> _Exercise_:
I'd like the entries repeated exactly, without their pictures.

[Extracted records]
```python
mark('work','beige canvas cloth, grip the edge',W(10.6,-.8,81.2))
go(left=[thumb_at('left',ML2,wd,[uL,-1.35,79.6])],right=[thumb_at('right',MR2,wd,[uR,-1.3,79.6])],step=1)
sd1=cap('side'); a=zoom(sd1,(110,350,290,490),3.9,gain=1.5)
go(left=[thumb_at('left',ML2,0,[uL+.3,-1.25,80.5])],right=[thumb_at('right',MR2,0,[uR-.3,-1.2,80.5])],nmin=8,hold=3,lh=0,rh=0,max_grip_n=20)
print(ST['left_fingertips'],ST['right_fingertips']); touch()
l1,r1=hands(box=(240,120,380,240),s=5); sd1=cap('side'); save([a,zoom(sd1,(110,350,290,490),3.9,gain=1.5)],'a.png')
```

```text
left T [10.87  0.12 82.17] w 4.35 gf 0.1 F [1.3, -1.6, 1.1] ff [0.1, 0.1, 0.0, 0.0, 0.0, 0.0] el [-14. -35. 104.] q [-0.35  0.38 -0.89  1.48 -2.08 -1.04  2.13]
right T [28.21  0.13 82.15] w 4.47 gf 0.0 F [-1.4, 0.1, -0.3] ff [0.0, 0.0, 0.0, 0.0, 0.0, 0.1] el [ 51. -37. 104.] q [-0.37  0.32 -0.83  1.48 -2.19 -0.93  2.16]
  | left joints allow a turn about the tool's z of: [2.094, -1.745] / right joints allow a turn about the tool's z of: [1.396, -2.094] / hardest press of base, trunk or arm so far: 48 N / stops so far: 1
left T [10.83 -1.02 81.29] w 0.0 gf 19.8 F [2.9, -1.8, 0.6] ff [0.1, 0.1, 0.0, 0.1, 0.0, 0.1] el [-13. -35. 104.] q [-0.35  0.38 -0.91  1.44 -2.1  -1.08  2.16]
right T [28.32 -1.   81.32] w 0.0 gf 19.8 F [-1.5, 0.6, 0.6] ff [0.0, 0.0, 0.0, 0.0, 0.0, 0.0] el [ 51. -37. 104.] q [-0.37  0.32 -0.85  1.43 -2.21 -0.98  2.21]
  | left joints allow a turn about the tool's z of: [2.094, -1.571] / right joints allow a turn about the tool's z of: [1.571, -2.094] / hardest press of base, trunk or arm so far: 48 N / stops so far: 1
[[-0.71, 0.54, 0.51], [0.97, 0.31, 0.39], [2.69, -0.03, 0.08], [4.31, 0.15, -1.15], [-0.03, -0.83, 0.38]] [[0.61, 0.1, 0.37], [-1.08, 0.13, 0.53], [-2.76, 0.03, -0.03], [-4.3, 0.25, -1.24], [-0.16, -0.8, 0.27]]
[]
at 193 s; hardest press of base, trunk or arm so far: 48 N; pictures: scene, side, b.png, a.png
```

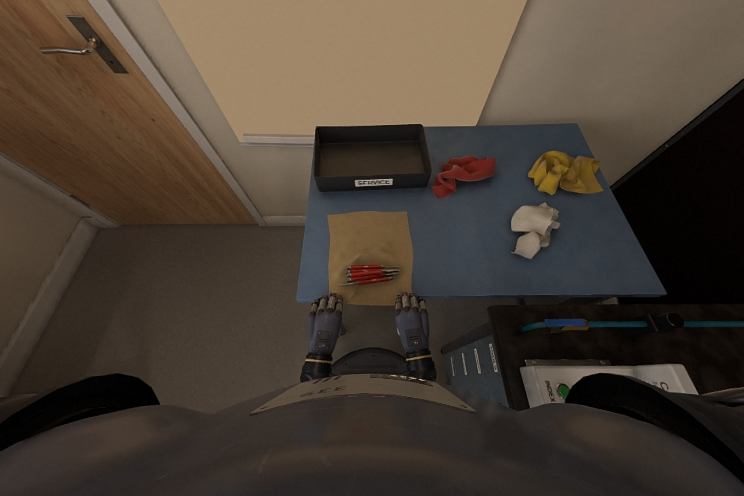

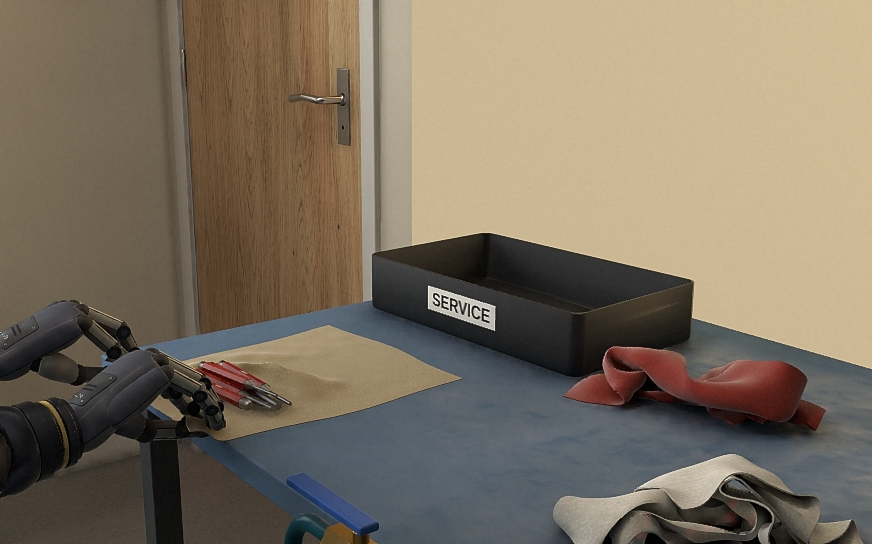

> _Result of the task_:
```python
mark('work','beige canvas cloth, grip the edge',W(10.6,-.8,81.2))
go(left=[thumb_at('left',ML2,wd,[uL,-1.35,79.6])],right=[thumb_at('right',MR2,wd,[uR,-1.3,79.6])],step=1)
sd1=cap('side'); a=zoom(sd1,(110,350,290,490),3.9,gain=1.5)
go(left=[thumb_at('left',ML2,0,[uL+.3,-1.25,80.5])],right=[thumb_at('right',MR2,0,[uR-.3,-1.2,80.5])],nmin=8,hold=3,lh=0,rh=0,max_grip_n=20)
print(ST['left_fingertips'],ST['right_fingertips']); touch()
l1,r1=hands(box=(240,120,380,240),s=5); sd1=cap('side'); save([a,zoom(sd1,(110,350,290,490),3.9,gain=1.5)],'a.png')
```

```text
left T [10.87  0.12 82.17] w 4.35 gf 0.1 F [1.3, -1.6, 1.1] ff [0.1, 0.1, 0.0, 0.0, 0.0, 0.0] el [-14. -35. 104.] q [-0.35  0.38 -0.89  1.48 -2.08 -1.04  2.13]
right T [28.21  0.13 82.15] w 4.47 gf 0.0 F [-1.4, 0.1, -0.3] ff [0.0, 0.0, 0.0, 0.0, 0.0, 0.1] el [ 51. -37. 104.] q [-0.37  0.32 -0.83  1.48 -2.19 -0.93  2.16]
  | left joints allow a turn about the tool's z of: [2.094, -1.745] / right joints allow a turn about the tool's z of: [1.396, -2.094] / hardest press of base, trunk or arm so far: 48 N / stops so far: 1
left T [10.83 -1.02 81.29] w 0.0 gf 19.8 F [2.9, -1.8, 0.6] ff [0.1, 0.1, 0.0, 0.1, 0.0, 0.1] el [-13. -35. 104.] q [-0.35  0.38 -0.91  1.44 -2.1  -1.08  2.16]
right T [28.32 -1.   81.32] w 0.0 gf 19.8 F [-1.5, 0.6, 0.6] ff [0.0, 0.0, 0.0, 0.0, 0.0, 0.0] el [ 51. -37. 104.] q [-0.37  0.32 -0.85  1.43 -2.21 -0.98  2.21]
  | left joints allow a turn about the tool's z of: [2.094, -1.571] / right joints allow a turn about the tool's z of: [1.571, -2.094] / hardest press of base, trunk or arm so far: 48 N / stops so far: 1
[[-0.71, 0.54, 0.51], [0.97, 0.31, 0.39], [2.69, -0.03, 0.08], [4.31, 0.15, -1.15], [-0.03, -0.83, 0.38]] [[0.61, 0.1, 0.37], [-1.08, 0.13, 0.53], [-2.76, 0.03, -0.03], [-4.3, 0.25, -1.24], [-0.16, -0.8, 0.27]]
[]
at 193 s; hardest press of base, trunk or arm so far: 48 N; pictures: scene, side, b.png, a.png
```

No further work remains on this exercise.